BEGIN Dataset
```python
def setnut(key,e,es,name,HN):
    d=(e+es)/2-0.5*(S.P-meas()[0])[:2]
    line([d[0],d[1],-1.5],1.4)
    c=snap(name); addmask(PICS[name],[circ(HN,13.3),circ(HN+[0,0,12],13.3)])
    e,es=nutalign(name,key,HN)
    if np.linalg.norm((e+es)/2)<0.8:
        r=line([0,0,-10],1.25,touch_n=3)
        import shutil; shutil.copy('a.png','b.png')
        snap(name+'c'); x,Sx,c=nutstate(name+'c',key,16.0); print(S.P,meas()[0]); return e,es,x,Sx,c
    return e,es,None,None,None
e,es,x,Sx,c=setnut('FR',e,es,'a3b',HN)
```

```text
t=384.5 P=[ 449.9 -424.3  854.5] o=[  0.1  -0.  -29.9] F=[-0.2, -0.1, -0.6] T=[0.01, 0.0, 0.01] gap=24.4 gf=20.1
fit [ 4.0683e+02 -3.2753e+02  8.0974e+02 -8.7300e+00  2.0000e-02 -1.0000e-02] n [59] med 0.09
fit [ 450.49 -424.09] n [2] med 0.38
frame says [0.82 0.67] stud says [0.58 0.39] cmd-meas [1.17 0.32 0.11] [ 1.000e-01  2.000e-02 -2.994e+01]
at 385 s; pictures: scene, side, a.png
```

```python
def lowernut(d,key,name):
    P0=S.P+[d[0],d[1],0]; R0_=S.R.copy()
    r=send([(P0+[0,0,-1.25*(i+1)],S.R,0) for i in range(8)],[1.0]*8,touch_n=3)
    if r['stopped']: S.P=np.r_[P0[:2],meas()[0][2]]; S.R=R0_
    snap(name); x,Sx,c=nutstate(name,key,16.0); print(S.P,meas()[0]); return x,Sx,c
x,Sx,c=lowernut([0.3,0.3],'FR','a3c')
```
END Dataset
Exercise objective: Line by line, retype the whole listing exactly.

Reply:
```python
def setnut(key,e,es,name,HN):
    d=(e+es)/2-0.5*(S.P-meas()[0])[:2]
    line([d[0],d[1],-1.5],1.4)
    c=snap(name); addmask(PICS[name],[circ(HN,13.3),circ(HN+[0,0,12],13.3)])
    e,es=nutalign(name,key,HN)
    if np.linalg.norm((e+es)/2)<0.8:
        r=line([0,0,-10],1.25,touch_n=3)
        import shutil; shutil.copy('a.png','b.png')
        snap(name+'c'); x,Sx,c=nutstate(name+'c',key,16.0); print(S.P,meas()[0]); return e,es,x,Sx,c
    return e,es,None,None,None
e,es,x,Sx,c=setnut('FR',e,es,'a3b',HN)
```

```text
t=384.5 P=[ 449.9 -424.3  854.5] o=[  0.1  -0.  -29.9] F=[-0.2, -0.1, -0.6] T=[0.01, 0.0, 0.01] gap=24.4 gf=20.1
fit [ 4.0683e+02 -3.2753e+02  8.0974e+02 -8.7300e+00  2.0000e-02 -1.0000e-02] n [59] med 0.09
fit [ 450.49 -424.09] n [2] med 0.38
frame says [0.82 0.67] stud says [0.58 0.39] cmd-meas [1.17 0.32 0.11] [ 1.000e-01  2.000e-02 -2.994e+01]
at 385 s; pictures: scene, side, a.png
```

```python
def lowernut(d,key,name):
    P0=S.P+[d[0],d[1],0]; R0_=S.R.copy()
    r=send([(P0+[0,0,-1.25*(i+1)],S.R,0) for i in range(8)],[1.0]*8,touch_n=3)
    if r['stopped']: S.P=np.r_[P0[:2],meas()[0][2]]; S.R=R0_
    snap(name); x,Sx,c=nutstate(name,key,16.0); print(S.P,meas()[0]); return x,Sx,c
x,Sx,c=lowernut([0.3,0.3],'FR','a3c')
```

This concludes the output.